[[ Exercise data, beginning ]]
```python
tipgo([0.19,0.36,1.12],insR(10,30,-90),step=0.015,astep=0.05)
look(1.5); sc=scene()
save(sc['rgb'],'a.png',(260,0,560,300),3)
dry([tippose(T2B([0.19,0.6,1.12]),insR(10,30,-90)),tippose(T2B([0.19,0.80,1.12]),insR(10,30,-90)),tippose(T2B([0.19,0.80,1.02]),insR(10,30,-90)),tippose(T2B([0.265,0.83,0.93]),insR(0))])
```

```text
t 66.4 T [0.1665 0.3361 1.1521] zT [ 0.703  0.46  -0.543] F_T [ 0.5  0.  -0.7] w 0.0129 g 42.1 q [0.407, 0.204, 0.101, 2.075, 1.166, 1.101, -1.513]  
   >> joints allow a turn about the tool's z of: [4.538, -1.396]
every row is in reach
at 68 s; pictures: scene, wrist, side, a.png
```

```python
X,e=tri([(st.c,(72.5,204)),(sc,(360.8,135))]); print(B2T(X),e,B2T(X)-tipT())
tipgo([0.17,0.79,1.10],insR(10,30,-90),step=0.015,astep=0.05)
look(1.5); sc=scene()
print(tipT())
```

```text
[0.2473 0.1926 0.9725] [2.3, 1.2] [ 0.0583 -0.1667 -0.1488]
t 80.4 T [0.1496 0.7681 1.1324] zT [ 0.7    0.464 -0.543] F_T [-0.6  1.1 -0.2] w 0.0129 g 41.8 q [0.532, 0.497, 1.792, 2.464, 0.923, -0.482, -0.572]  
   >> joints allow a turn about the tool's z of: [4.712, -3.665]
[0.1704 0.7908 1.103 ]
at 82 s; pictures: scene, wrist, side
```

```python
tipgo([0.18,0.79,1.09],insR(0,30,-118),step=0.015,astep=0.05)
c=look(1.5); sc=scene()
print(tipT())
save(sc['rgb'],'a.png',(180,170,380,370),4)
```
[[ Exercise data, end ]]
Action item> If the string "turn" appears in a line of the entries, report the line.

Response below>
   >> joints allow a turn about the tool's z of: [4.538, -1.396]
   >> joints allow a turn about the tool's z of: [4.712, -3.665]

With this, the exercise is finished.